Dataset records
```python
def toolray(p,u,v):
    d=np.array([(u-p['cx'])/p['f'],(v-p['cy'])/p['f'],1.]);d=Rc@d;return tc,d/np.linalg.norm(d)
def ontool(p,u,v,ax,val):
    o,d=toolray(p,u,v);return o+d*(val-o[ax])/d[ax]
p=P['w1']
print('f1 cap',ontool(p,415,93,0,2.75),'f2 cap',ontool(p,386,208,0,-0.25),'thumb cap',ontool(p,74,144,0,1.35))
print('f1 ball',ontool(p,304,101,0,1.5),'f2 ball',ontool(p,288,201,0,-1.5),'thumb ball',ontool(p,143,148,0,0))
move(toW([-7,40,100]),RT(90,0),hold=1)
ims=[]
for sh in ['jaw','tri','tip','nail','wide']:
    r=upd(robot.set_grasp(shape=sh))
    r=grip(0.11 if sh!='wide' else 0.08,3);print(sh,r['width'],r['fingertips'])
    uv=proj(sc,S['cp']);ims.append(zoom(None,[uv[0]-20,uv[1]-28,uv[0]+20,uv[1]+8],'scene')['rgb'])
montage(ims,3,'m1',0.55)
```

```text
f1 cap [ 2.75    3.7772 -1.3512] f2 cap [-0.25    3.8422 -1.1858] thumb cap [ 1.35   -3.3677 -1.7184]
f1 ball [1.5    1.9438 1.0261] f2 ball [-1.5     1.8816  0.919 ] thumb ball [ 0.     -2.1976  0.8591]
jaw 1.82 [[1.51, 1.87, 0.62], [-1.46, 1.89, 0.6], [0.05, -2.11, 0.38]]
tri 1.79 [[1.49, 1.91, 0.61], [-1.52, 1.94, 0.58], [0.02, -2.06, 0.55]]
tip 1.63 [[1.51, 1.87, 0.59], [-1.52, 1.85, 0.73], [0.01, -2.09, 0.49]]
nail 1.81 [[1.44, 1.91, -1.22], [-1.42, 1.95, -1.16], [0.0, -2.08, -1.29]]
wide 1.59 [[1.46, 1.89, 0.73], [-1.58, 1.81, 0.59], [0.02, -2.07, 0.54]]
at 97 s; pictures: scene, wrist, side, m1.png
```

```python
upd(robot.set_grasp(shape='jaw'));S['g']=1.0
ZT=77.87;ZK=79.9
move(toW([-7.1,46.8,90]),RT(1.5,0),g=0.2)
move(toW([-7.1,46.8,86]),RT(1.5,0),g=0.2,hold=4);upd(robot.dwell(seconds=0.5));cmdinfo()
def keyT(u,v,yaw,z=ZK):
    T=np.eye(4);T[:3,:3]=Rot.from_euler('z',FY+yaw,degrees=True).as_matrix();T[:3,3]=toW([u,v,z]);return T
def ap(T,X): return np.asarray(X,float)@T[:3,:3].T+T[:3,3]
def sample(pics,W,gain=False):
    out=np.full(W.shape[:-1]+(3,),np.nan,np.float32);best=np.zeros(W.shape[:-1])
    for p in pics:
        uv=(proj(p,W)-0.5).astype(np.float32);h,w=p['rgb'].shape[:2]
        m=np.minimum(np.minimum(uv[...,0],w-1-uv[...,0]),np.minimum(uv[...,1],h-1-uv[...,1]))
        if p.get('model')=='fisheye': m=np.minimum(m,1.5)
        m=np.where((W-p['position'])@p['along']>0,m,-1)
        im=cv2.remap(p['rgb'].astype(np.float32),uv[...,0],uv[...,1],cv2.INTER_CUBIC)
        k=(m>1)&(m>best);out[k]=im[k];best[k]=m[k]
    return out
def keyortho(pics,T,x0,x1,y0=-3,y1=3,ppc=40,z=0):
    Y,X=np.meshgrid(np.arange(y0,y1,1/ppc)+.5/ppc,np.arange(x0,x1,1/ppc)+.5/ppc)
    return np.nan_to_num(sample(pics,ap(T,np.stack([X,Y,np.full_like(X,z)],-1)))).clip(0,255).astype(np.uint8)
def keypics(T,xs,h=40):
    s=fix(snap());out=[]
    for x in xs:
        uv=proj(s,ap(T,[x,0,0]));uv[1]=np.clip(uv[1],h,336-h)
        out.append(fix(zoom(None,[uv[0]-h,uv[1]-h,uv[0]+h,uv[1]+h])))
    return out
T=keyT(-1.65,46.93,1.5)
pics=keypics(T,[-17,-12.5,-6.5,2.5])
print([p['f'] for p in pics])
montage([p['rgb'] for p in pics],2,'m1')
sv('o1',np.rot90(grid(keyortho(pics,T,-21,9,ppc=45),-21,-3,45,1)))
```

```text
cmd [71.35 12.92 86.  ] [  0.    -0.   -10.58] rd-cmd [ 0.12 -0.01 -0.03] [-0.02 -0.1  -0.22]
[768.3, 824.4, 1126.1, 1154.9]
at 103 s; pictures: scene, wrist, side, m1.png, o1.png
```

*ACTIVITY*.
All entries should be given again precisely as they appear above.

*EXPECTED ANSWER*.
```python
def toolray(p,u,v):
    d=np.array([(u-p['cx'])/p['f'],(v-p['cy'])/p['f'],1.]);d=Rc@d;return tc,d/np.linalg.norm(d)
def ontool(p,u,v,ax,val):
    o,d=toolray(p,u,v);return o+d*(val-o[ax])/d[ax]
p=P['w1']
print('f1 cap',ontool(p,415,93,0,2.75),'f2 cap',ontool(p,386,208,0,-0.25),'thumb cap',ontool(p,74,144,0,1.35))
print('f1 ball',ontool(p,304,101,0,1.5),'f2 ball',ontool(p,288,201,0,-1.5),'thumb ball',ontool(p,143,148,0,0))
move(toW([-7,40,100]),RT(90,0),hold=1)
ims=[]
for sh in ['jaw','tri','tip','nail','wide']:
    r=upd(robot.set_grasp(shape=sh))
    r=grip(0.11 if sh!='wide' else 0.08,3);print(sh,r['width'],r['fingertips'])
    uv=proj(sc,S['cp']);ims.append(zoom(None,[uv[0]-20,uv[1]-28,uv[0]+20,uv[1]+8],'scene')['rgb'])
montage(ims,3,'m1',0.55)
```

```text
f1 cap [ 2.75    3.7772 -1.3512] f2 cap [-0.25    3.8422 -1.1858] thumb cap [ 1.35   -3.3677 -1.7184]
f1 ball [1.5    1.9438 1.0261] f2 ball [-1.5     1.8816  0.919 ] thumb ball [ 0.     -2.1976  0.8591]
jaw 1.82 [[1.51, 1.87, 0.62], [-1.46, 1.89, 0.6], [0.05, -2.11, 0.38]]
tri 1.79 [[1.49, 1.91, 0.61], [-1.52, 1.94, 0.58], [0.02, -2.06, 0.55]]
tip 1.63 [[1.51, 1.87, 0.59], [-1.52, 1.85, 0.73], [0.01, -2.09, 0.49]]
nail 1.81 [[1.44, 1.91, -1.22], [-1.42, 1.95, -1.16], [0.0, -2.08, -1.29]]
wide 1.59 [[1.46, 1.89, 0.73], [-1.58, 1.81, 0.59], [0.02, -2.07, 0.54]]
at 97 s; pictures: scene, wrist, side, m1.png
```

```python
upd(robot.set_grasp(shape='jaw'));S['g']=1.0
ZT=77.87;ZK=79.9
move(toW([-7.1,46.8,90]),RT(1.5,0),g=0.2)
move(toW([-7.1,46.8,86]),RT(1.5,0),g=0.2,hold=4);upd(robot.dwell(seconds=0.5));cmdinfo()
def keyT(u,v,yaw,z=ZK):
    T=np.eye(4);T[:3,:3]=Rot.from_euler('z',FY+yaw,degrees=True).as_matrix();T[:3,3]=toW([u,v,z]);return T
def ap(T,X): return np.asarray(X,float)@T[:3,:3].T+T[:3,3]
def sample(pics,W,gain=False):
    out=np.full(W.shape[:-1]+(3,),np.nan,np.float32);best=np.zeros(W.shape[:-1])
    for p in pics:
        uv=(proj(p,W)-0.5).astype(np.float32);h,w=p['rgb'].shape[:2]
        m=np.minimum(np.minimum(uv[...,0],w-1-uv[...,0]),np.minimum(uv[...,1],h-1-uv[...,1]))
        if p.get('model')=='fisheye': m=np.minimum(m,1.5)
        m=np.where((W-p['position'])@p['along']>0,m,-1)
        im=cv2.remap(p['rgb'].astype(np.float32),uv[...,0],uv[...,1],cv2.INTER_CUBIC)
        k=(m>1)&(m>best);out[k]=im[k];best[k]=m[k]
    return out
def keyortho(pics,T,x0,x1,y0=-3,y1=3,ppc=40,z=0):
    Y,X=np.meshgrid(np.arange(y0,y1,1/ppc)+.5/ppc,np.arange(x0,x1,1/ppc)+.5/ppc)
    return np.nan_to_num(sample(pics,ap(T,np.stack([X,Y,np.full_like(X,z)],-1)))).clip(0,255).astype(np.uint8)
def keypics(T,xs,h=40):
    s=fix(snap());out=[]
    for x in xs:
        uv=proj(s,ap(T,[x,0,0]));uv[1]=np.clip(uv[1],h,336-h)
        out.append(fix(zoom(None,[uv[0]-h,uv[1]-h,uv[0]+h,uv[1]+h])))
    return out
T=keyT(-1.65,46.93,1.5)
pics=keypics(T,[-17,-12.5,-6.5,2.5])
print([p['f'] for p in pics])
montage([p['rgb'] for p in pics],2,'m1')
sv('o1',np.rot90(grid(keyortho(pics,T,-21,9,ppc=45),-21,-3,45,1)))
```

```text
cmd [71.35 12.92 86.  ] [  0.    -0.   -10.58] rd-cmd [ 0.12 -0.01 -0.03] [-0.02 -0.1  -0.22]
[768.3, 824.4, 1126.1, 1154.9]
at 103 s; pictures: scene, wrist, side, m1.png, o1.png
```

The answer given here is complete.